While visiting in Omaha, NE just south of Siouxland I came across a park I had not seen before. Friends and I were exploring parts of the city we had not previously walked about and so it was a pleasant surprise to find this homage paid to those settlers that set out for the “new frontier” and a life apart from what they had known. Because this sculpture garden was created a few years ago it does not take into account current perceptions of events as “white immigrants” flooded the western plains obtained through the Louisiana Purchase and after the exploratory visit by Lewis and Clark’s expedition to map the newly obtained land.

A number of statues showing pioneering families headed to a new frontier as white settlers westward expansion begins appear in the Pioneer Courage Park in downtown Omaha, NE Monday, March 8, 2021. (photo by Jerry L Mennenga©)
A number of statues showing pioneering families headed to a new frontier as white settlers westward expansion begins appear in the Pioneer Courage Park in downtown Omaha, NE Monday, March 8, 2021. (photo by Jerry L Mennenga©)

While the westward expansion opened up new territories to current United States residents and immigrants, it also began a long history of a not so good relationship with Native American residents who had inhabited the land for many generations and millennia.

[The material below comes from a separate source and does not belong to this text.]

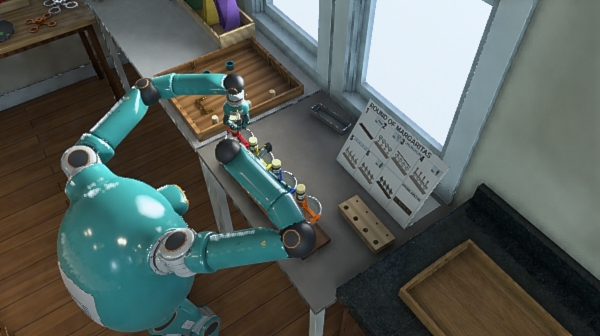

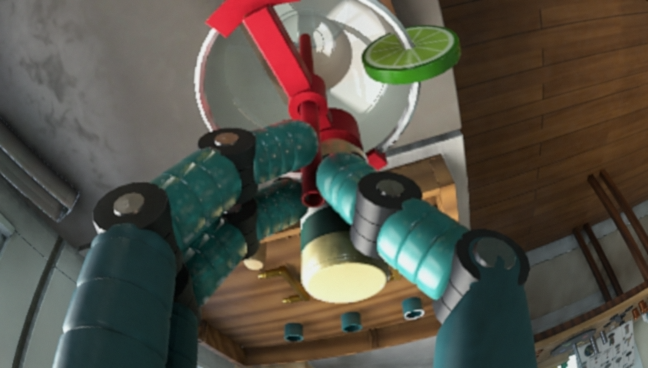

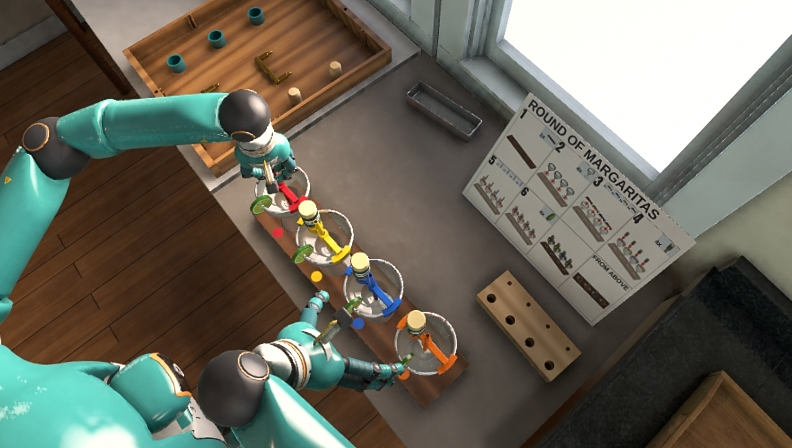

Whether or not another downtown park will address that issue for future generations is for current and future residents of the Omaha community to address. The park though is a nice break within all of the cement buildings that surround this island oasis which probably looks more inviting for lunch time breaks during spring, summer and fall lunch times for surrounding employees working in the area.

A number of statues showing pioneering families headed to a new frontier as white settlers westward expansion begins appear in the Pioneer Courage Park in downtown Omaha, NE Monday, March 8, 2021. (photo by Jerry L Mennenga©)
A passerby checks out statues showing pioneering families headed to a new frontier as white settlers westward expansion begins appear in the Pioneer Courage Park in downtown Omaha, NE Monday, March 8, 2021. (photo by Jerry L Mennenga©)
A number of statues showing pioneering families headed to a new frontier as white settlers westward expansion begins appear in the Pioneer Courage Park in downtown Omaha, NE Monday, March 8, 2021. (photo by Jerry L Mennenga©)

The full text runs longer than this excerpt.